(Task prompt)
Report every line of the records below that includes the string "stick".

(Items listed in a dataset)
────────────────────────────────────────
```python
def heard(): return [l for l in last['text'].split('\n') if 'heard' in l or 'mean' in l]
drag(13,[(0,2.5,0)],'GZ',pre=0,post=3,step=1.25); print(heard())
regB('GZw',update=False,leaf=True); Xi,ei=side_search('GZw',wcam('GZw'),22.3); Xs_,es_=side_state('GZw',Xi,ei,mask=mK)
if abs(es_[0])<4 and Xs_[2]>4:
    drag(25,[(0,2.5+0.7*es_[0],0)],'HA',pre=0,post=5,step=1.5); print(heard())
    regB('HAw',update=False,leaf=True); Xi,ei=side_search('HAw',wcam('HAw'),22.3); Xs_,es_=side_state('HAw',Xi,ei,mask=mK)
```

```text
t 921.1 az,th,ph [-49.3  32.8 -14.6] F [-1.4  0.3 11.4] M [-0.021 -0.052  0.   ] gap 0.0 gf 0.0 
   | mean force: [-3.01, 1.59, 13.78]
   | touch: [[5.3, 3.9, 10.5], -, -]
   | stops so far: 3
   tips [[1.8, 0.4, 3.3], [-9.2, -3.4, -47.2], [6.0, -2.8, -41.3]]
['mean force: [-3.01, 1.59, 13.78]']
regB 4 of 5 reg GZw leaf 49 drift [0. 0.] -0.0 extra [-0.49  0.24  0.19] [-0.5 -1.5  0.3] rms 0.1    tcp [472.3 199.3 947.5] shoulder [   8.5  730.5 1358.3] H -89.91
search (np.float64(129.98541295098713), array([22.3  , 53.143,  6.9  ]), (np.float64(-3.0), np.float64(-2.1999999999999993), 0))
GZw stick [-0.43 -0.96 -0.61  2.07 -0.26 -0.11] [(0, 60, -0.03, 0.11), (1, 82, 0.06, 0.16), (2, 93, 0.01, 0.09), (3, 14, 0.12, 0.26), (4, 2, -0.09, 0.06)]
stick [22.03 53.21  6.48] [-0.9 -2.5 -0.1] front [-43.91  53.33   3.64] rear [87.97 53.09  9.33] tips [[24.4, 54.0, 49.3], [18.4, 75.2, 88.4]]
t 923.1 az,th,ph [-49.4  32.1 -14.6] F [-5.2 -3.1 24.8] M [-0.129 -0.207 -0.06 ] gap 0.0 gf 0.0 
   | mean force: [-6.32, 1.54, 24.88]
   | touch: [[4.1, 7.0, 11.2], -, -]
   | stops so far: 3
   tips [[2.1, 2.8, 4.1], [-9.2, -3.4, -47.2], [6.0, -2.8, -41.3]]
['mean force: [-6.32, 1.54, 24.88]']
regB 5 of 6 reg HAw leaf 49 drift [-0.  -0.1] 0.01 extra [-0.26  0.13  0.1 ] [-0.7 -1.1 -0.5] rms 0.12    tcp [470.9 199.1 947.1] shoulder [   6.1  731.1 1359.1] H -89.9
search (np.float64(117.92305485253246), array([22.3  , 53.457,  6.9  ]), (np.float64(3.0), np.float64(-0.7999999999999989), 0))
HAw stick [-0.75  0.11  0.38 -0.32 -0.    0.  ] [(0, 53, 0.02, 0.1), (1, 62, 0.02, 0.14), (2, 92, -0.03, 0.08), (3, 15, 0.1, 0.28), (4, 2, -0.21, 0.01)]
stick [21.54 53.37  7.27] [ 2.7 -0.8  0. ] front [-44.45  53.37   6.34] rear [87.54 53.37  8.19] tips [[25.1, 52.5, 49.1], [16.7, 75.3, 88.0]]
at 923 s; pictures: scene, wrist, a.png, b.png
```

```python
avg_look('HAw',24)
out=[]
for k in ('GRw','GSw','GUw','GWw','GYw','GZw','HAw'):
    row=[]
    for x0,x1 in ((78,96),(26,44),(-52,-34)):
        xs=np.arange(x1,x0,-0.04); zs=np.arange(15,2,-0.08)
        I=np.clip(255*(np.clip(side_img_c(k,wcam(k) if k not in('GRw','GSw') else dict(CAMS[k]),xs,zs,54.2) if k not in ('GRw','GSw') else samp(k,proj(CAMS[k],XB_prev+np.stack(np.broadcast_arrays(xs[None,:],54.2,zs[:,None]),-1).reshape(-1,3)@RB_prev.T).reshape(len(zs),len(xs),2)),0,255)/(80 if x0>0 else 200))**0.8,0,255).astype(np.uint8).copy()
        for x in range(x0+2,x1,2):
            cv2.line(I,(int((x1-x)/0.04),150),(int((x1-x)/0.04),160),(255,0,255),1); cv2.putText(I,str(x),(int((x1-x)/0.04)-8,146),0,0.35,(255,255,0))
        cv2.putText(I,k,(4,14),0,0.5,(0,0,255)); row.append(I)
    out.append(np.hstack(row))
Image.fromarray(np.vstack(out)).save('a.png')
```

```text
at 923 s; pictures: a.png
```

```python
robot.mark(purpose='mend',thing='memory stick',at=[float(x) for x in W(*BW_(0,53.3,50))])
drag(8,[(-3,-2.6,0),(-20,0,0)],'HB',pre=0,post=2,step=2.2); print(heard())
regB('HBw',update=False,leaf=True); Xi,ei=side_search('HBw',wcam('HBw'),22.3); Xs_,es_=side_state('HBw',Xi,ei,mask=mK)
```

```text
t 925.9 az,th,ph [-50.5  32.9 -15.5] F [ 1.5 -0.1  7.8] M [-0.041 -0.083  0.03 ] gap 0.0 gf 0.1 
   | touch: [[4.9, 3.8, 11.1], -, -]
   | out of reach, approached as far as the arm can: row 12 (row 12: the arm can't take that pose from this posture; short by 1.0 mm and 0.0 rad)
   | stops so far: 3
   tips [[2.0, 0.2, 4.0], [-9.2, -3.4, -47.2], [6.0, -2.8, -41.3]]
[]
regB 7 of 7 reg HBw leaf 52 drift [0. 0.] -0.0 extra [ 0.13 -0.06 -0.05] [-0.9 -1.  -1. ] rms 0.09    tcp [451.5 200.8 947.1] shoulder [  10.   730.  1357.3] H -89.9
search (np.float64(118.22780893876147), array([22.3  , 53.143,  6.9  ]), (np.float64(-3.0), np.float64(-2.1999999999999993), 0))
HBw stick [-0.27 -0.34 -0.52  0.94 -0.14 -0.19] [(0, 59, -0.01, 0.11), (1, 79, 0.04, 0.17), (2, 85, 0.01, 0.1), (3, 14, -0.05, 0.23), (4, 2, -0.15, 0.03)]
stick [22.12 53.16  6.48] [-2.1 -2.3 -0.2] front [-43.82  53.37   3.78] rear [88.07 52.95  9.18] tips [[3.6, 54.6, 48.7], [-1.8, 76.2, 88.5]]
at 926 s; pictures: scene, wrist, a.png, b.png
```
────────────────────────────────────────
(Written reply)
GZw stick [-0.43 -0.96 -0.61  2.07 -0.26 -0.11] [(0, 60, -0.03, 0.11), (1, 82, 0.06, 0.16), (2, 93, 0.01, 0.09), (3, 14, 0.12, 0.26), (4, 2, -0.09, 0.06)]
stick [22.03 53.21  6.48] [-0.9 -2.5 -0.1] front [-43.91  53.33   3.64] rear [87.97 53.09  9.33] tips [[24.4, 54.0, 49.3], [18.4, 75.2, 88.4]]
HAw stick [-0.75  0.11  0.38 -0.32 -0.    0.  ] [(0, 53, 0.02, 0.1), (1, 62, 0.02, 0.14), (2, 92, -0.03, 0.08), (3, 15, 0.1, 0.28), (4, 2, -0.21, 0.01)]
stick [21.54 53.37  7.27] [ 2.7 -0.8  0. ] front [-44.45  53.37   6.34] rear [87.54 53.37  8.19] tips [[25.1, 52.5, 49.1], [16.7, 75.3, 88.0]]
robot.mark(purpose='mend',thing='memory stick',at=[float(x) for x in W(*BW_(0,53.3,50))])
HBw stick [-0.27 -0.34 -0.52  0.94 -0.14 -0.19] [(0, 59, -0.01, 0.11), (1, 79, 0.04, 0.17), (2, 85, 0.01, 0.1), (3, 14, -0.05, 0.23), (4, 2, -0.15, 0.03)]
stick [22.12 53.16  6.48] [-2.1 -2.3 -0.2] front [-43.82  53.37   3.78] rear [88.07 52.95  9.18] tips [[3.6, 54.6, 48.7], [-1.8, 76.2, 88.5]]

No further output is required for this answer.